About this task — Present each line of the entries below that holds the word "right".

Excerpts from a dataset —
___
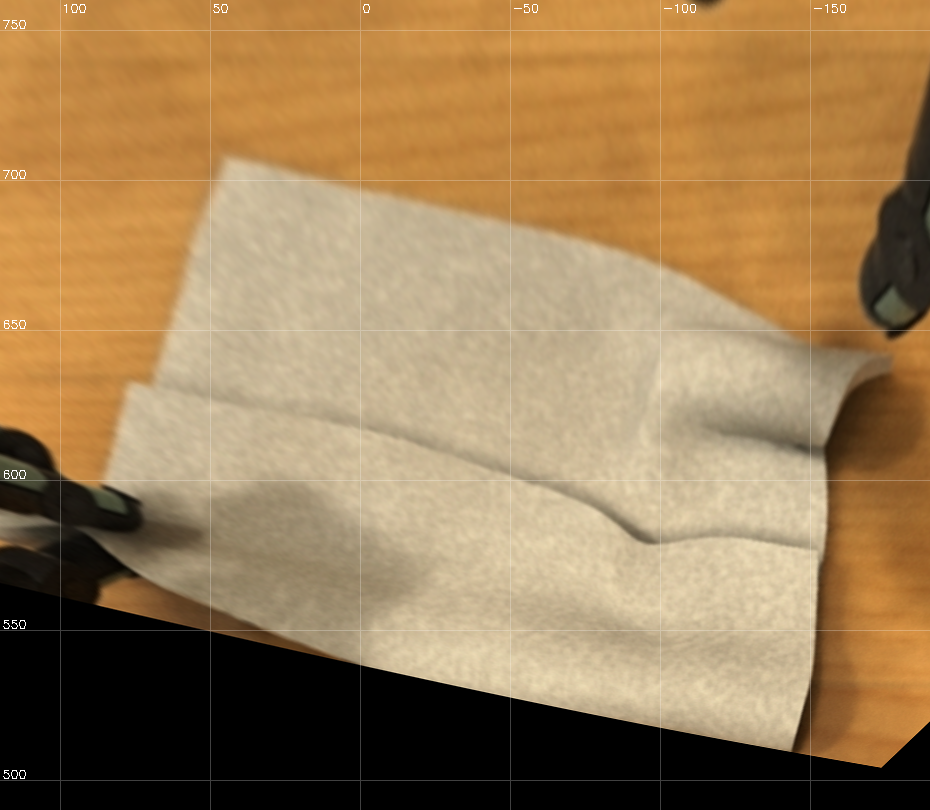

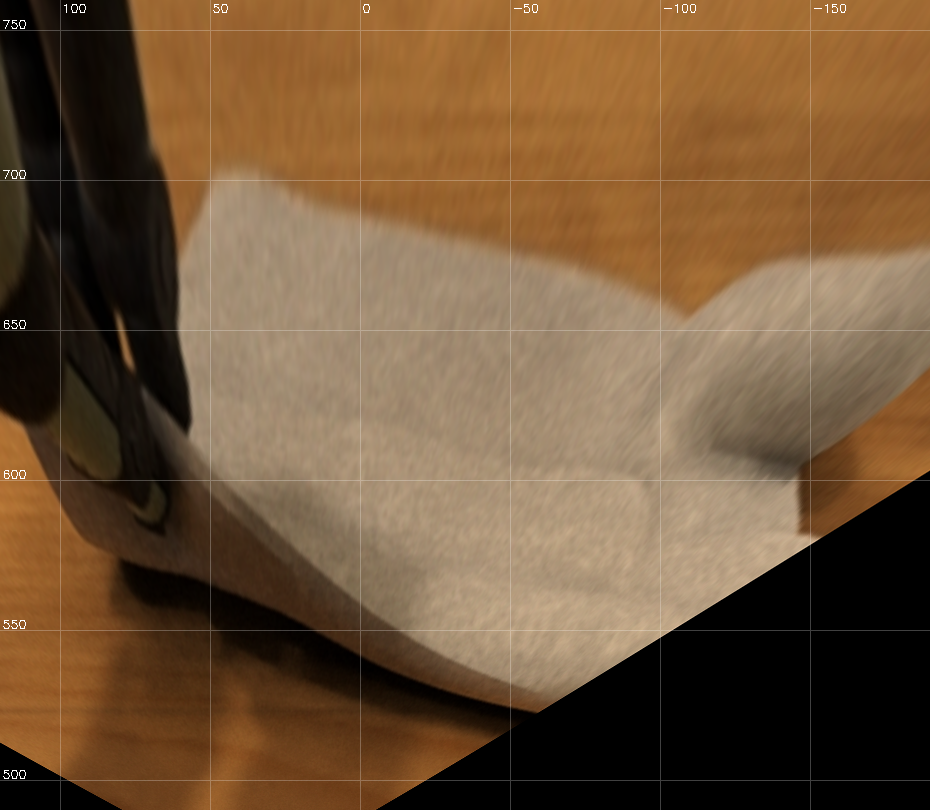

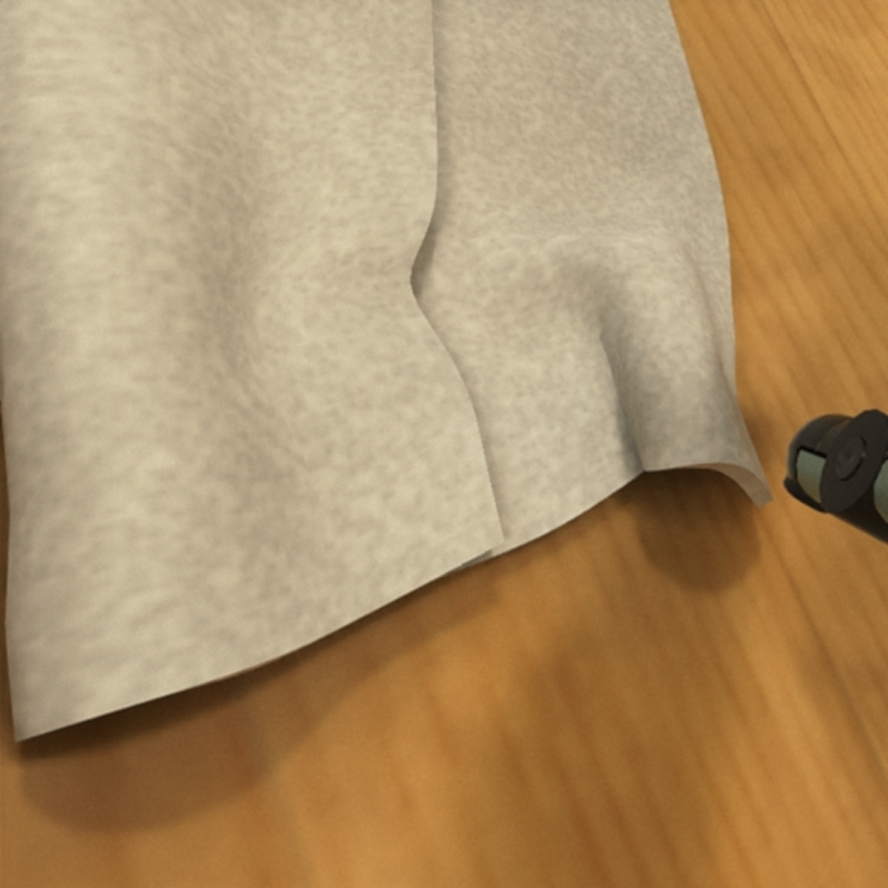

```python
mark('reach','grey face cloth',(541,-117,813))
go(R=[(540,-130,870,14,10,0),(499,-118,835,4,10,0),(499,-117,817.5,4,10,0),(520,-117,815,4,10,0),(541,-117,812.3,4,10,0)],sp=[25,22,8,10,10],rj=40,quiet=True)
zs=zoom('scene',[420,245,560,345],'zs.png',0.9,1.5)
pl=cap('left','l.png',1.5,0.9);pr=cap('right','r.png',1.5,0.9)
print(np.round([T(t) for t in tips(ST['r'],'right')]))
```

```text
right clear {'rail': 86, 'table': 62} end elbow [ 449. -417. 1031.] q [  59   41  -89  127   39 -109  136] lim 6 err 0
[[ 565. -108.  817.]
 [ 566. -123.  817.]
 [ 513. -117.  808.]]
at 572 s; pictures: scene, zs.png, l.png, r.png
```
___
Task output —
pl=cap('left','l.png',1.5,0.9);pr=cap('right','r.png',1.5,0.9)
print(np.round([T(t) for t in tips(ST['r'],'right')]))
right clear {'rail': 86, 'table': 62} end elbow [ 449. -417. 1031.] q [  59   41  -89  127   39 -109  136] lim 6 err 0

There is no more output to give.